O contar das coisas

Muito difícil suportar quando aprofundamos o nosso pensar nas coisas, nos calafrios que a covardia histórica com que todas as formas de conhecimento reservaram as mulheres no contar das coisas ao longo da vida. Lembro de um pensamento da lúcida Clarice Lispector que disse “Não quero ter a terrível limitação de quem vive apenas do que é possível de fazer sentido.” Ela falava de um tempo que lateja, ou seja, daquela dor angustiante que vai e volta, num movimento massacrante de um pugilista jogado nas cordas. Não estou aqui me referindo a um simples esquecimento, um erro, um equívoco ou algo parecido. Estou me referindo a um ato criminoso cometido ao longo de séculos e séculos que excluiu do contar das coisas o papel da mulher, a identidade de pensadoras e pensamentos que contribuíram de forma direta na construção da mentalidade, das ações e feitos humanos ao longo dos tempos.

Minhas palavras não se remetem a nenhuma bandeira política feminista, nenhuma mudança de ordem, até porque quebra de paradigmas e modelos são ajustes factuais quando o simples ato de pensar e conhecer são possíveis. As mulheres não precisam do que digo para se apresentarem ao mundo como capazes e merecedoras de reconhecimento profissional e intelectual, para isso as últimas décadas reservaram capítulos importantes para a justa luta das mesmas, o espaço já é ocupado e no palco da existência, papéis são dignamente interpretados pelas mulheres.

Aqui eu venho bulinar naquilo que é construído e transmitido como memória, como narrativa estabelecida e embalsamada na consciência dos indivíduos. O enfoque aqui observa a sutileza das palavras, a descrição do cotidiano com suas evidências e interpretações restritas de datas, nomes, acontecimentos e pensamentos que se configuram como as coisas contadas ao longo do tempo. São exemplos silenciados principalmente do ponto de vista intelectual, que não tem nem mesmo o direito de serem temas de conversa e situações em embates estudantis, são fantasmas de um currículo caduco e opressor que fazem dos livros didáticos fortalezas de modelos e paradigmas que mesmo fadados à morte ainda haverão de excluir gerações e gerações do simples ato de saber sobre esta ou aquela mulher.
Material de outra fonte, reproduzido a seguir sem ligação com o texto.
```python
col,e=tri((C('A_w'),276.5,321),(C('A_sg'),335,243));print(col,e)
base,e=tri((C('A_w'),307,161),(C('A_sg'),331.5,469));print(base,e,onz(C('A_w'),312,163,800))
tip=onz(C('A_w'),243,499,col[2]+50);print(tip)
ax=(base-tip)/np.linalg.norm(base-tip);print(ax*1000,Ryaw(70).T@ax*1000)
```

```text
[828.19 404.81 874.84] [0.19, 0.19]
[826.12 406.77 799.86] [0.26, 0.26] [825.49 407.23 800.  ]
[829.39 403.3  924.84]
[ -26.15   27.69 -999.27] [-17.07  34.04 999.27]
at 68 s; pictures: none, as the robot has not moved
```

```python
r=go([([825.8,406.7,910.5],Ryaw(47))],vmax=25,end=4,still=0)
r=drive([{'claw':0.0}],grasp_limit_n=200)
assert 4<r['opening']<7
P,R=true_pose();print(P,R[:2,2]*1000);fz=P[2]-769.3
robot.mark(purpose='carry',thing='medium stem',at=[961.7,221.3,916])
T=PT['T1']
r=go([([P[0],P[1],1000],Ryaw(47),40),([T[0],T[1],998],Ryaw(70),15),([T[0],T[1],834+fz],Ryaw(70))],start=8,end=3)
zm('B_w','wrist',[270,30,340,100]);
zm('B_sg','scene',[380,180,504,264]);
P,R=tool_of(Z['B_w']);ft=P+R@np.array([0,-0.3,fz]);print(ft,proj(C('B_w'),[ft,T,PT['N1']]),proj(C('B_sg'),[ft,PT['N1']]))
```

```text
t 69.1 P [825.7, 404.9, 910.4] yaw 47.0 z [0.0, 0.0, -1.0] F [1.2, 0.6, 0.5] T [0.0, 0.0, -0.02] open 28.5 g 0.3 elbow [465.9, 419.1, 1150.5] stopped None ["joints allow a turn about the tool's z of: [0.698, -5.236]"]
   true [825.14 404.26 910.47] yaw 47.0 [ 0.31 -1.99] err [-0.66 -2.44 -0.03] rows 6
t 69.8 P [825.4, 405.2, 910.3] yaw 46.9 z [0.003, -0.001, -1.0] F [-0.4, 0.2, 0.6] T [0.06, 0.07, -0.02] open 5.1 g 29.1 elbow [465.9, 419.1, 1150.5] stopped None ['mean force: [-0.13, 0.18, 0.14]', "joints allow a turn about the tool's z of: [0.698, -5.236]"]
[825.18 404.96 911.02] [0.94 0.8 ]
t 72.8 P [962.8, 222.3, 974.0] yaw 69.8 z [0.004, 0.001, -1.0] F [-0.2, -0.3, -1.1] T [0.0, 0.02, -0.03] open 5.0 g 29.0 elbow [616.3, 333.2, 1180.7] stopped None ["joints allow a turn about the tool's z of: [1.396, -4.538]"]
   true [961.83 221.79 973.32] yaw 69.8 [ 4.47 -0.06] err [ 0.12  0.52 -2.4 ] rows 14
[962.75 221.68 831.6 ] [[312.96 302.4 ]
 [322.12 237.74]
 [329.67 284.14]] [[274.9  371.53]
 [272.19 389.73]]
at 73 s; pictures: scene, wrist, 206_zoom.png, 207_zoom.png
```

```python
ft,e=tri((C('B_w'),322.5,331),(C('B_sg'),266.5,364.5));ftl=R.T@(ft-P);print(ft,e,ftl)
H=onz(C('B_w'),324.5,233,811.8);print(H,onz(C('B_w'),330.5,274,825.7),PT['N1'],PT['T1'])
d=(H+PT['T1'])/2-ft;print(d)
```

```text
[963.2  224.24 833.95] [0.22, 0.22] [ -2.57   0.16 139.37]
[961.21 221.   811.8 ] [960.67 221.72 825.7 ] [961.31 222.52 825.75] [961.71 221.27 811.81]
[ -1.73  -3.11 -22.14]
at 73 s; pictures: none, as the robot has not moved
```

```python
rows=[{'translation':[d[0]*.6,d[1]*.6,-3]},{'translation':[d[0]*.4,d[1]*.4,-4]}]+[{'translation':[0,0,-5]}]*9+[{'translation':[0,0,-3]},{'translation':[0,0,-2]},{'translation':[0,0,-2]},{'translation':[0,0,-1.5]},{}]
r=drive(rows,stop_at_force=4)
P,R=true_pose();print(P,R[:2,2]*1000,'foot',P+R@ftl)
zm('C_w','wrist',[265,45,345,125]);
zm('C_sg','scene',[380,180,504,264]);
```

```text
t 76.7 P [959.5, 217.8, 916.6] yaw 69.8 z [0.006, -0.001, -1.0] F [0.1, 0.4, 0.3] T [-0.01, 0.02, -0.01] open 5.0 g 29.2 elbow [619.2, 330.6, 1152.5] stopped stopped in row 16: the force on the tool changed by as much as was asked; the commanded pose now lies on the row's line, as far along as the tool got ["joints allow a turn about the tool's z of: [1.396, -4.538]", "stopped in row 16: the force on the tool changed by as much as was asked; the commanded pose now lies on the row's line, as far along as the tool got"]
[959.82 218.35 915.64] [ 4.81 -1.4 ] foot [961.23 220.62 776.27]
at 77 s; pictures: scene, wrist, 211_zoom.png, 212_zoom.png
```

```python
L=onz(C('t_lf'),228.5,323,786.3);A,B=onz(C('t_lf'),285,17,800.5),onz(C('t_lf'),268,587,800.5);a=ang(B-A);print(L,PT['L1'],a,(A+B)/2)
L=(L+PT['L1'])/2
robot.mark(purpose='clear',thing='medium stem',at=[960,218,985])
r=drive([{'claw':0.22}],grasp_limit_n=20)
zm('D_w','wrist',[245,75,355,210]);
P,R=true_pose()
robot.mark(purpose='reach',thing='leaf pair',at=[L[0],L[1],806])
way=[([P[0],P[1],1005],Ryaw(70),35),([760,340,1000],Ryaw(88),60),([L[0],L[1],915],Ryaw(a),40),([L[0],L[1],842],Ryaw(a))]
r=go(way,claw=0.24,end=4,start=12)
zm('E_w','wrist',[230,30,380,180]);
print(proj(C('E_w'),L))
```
O habilidoso senso comum, percebendo as inevitáveis mudanças foca seu discurso em supostas “conquistas” profissionais, financeiras e políticas, deixando claro que a mudança de modelo nos papéis sociais é na verdade uma adequação às exigências de mercado dos novos tempos que reconhece na mulher uma força e uma mente para o trabalho, mas que desconhece o ser, o para-si desta existência, a mudança de postura passa por compreensão e estudo livre do passado, por uma narrativa justa e que reconheça que toda a nossa cultura foi moldada e manipulada para ser contada de tal forma que tudo aquilo que nos é apresentado se mantenha como verdade absoluta e castradora de qualquer grito de liberdade e esperança.

Sinto como homem uma dor profunda pela manutenção da injustiça, da falta de princípio e dignidade no olhar e na lembrança que o mundo insiste em reservar ao pensamento da mulher. Mesmo de forma tímida e distante, reconhecendo que ainda haverá muitas barreiras, alimento nas novas gerações as sementes de um amanhã fértil de jovens pesquisadores que tragam a energia de novas reflexões, a força de novas e velhas descobertas junto com as chaves da verdade para abrir as portas de novos tempos.

O contar das coisas ainda há de ser por muito tempo um mistério muito bem construído, difundido e mascarado. O contar das coisas conta com o auxílio luxuoso e eficaz de um conservadorismo militante e preparado para a preservação de obscuridades. A expectativa da liberdade se encontra no amor ao conhecimento, no ato corajoso de pensar e propor uma tomada de consciência. O contar das coisas com certeza não pode mais se resumir as coisas que são contadas.